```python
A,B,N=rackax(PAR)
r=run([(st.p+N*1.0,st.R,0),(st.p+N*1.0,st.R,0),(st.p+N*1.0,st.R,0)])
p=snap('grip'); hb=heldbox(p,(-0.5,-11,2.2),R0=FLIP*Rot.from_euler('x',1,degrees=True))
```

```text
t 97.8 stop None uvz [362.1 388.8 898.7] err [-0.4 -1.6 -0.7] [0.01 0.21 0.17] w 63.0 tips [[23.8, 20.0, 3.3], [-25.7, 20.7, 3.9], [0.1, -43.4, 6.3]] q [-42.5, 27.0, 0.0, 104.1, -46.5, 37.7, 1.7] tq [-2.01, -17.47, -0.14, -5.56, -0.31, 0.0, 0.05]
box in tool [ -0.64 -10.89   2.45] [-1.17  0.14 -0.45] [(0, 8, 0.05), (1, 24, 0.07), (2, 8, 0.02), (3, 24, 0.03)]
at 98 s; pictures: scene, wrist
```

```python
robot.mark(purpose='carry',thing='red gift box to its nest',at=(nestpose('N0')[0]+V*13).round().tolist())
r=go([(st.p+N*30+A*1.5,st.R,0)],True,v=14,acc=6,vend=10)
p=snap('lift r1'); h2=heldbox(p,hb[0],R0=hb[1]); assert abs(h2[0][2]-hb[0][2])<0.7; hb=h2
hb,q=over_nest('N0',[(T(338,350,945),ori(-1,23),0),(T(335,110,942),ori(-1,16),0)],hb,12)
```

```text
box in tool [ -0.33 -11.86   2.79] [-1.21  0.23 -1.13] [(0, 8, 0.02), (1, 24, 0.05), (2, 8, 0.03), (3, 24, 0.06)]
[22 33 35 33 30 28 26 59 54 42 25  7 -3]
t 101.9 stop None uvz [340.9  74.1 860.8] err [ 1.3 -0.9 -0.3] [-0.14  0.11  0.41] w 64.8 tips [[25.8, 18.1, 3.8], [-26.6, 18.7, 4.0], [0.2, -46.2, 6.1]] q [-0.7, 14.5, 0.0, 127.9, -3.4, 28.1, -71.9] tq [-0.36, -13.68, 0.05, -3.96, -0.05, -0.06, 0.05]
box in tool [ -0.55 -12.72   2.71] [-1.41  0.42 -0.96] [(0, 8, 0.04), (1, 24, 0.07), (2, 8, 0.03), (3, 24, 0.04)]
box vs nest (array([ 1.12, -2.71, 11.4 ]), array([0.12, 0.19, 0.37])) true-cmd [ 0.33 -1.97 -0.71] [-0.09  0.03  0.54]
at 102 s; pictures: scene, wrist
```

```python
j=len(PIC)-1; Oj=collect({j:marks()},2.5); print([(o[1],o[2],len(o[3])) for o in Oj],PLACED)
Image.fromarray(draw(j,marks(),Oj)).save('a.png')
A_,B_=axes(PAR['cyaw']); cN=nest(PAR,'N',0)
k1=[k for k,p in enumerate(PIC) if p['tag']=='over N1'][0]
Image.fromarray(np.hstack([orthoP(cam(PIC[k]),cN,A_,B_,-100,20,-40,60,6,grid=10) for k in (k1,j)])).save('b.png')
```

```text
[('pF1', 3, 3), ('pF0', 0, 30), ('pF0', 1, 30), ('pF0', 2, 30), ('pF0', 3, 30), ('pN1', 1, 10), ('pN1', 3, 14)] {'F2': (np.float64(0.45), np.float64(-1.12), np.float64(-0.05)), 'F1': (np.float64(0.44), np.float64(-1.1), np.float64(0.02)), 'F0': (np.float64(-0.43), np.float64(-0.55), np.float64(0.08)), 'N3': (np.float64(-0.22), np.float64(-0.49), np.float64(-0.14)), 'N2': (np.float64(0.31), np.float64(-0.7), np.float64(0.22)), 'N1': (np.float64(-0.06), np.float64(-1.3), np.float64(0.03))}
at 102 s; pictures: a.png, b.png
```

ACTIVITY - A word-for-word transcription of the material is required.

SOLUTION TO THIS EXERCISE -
```python
A,B,N=rackax(PAR)
r=run([(st.p+N*1.0,st.R,0),(st.p+N*1.0,st.R,0),(st.p+N*1.0,st.R,0)])
p=snap('grip'); hb=heldbox(p,(-0.5,-11,2.2),R0=FLIP*Rot.from_euler('x',1,degrees=True))
```

```text
t 97.8 stop None uvz [362.1 388.8 898.7] err [-0.4 -1.6 -0.7] [0.01 0.21 0.17] w 63.0 tips [[23.8, 20.0, 3.3], [-25.7, 20.7, 3.9], [0.1, -43.4, 6.3]] q [-42.5, 27.0, 0.0, 104.1, -46.5, 37.7, 1.7] tq [-2.01, -17.47, -0.14, -5.56, -0.31, 0.0, 0.05]
box in tool [ -0.64 -10.89   2.45] [-1.17  0.14 -0.45] [(0, 8, 0.05), (1, 24, 0.07), (2, 8, 0.02), (3, 24, 0.03)]
at 98 s; pictures: scene, wrist
```

```python
robot.mark(purpose='carry',thing='red gift box to its nest',at=(nestpose('N0')[0]+V*13).round().tolist())
r=go([(st.p+N*30+A*1.5,st.R,0)],True,v=14,acc=6,vend=10)
p=snap('lift r1'); h2=heldbox(p,hb[0],R0=hb[1]); assert abs(h2[0][2]-hb[0][2])<0.7; hb=h2
hb,q=over_nest('N0',[(T(338,350,945),ori(-1,23),0),(T(335,110,942),ori(-1,16),0)],hb,12)
```

```text
box in tool [ -0.33 -11.86   2.79] [-1.21  0.23 -1.13] [(0, 8, 0.02), (1, 24, 0.05), (2, 8, 0.03), (3, 24, 0.06)]
[22 33 35 33 30 28 26 59 54 42 25  7 -3]
t 101.9 stop None uvz [340.9  74.1 860.8] err [ 1.3 -0.9 -0.3] [-0.14  0.11  0.41] w 64.8 tips [[25.8, 18.1, 3.8], [-26.6, 18.7, 4.0], [0.2, -46.2, 6.1]] q [-0.7, 14.5, 0.0, 127.9, -3.4, 28.1, -71.9] tq [-0.36, -13.68, 0.05, -3.96, -0.05, -0.06, 0.05]
box in tool [ -0.55 -12.72   2.71] [-1.41  0.42 -0.96] [(0, 8, 0.04), (1, 24, 0.07), (2, 8, 0.03), (3, 24, 0.04)]
box vs nest (array([ 1.12, -2.71, 11.4 ]), array([0.12, 0.19, 0.37])) true-cmd [ 0.33 -1.97 -0.71] [-0.09  0.03  0.54]
at 102 s; pictures: scene, wrist
```

```python
j=len(PIC)-1; Oj=collect({j:marks()},2.5); print([(o[1],o[2],len(o[3])) for o in Oj],PLACED)
Image.fromarray(draw(j,marks(),Oj)).save('a.png')
A_,B_=axes(PAR['cyaw']); cN=nest(PAR,'N',0)
k1=[k for k,p in enumerate(PIC) if p['tag']=='over N1'][0]
Image.fromarray(np.hstack([orthoP(cam(PIC[k]),cN,A_,B_,-100,20,-40,60,6,grid=10) for k in (k1,j)])).save('b.png')
```

```text
[('pF1', 3, 3), ('pF0', 0, 30), ('pF0', 1, 30), ('pF0', 2, 30), ('pF0', 3, 30), ('pN1', 1, 10), ('pN1', 3, 14)] {'F2': (np.float64(0.45), np.float64(-1.12), np.float64(-0.05)), 'F1': (np.float64(0.44), np.float64(-1.1), np.float64(0.02)), 'F0': (np.float64(-0.43), np.float64(-0.55), np.float64(0.08)), 'N3': (np.float64(-0.22), np.float64(-0.49), np.float64(-0.14)), 'N2': (np.float64(0.31), np.float64(-0.7), np.float64(0.22)), 'N1': (np.float64(-0.06), np.float64(-1.3), np.float64(0.03))}
at 102 s; pictures: a.png, b.png
```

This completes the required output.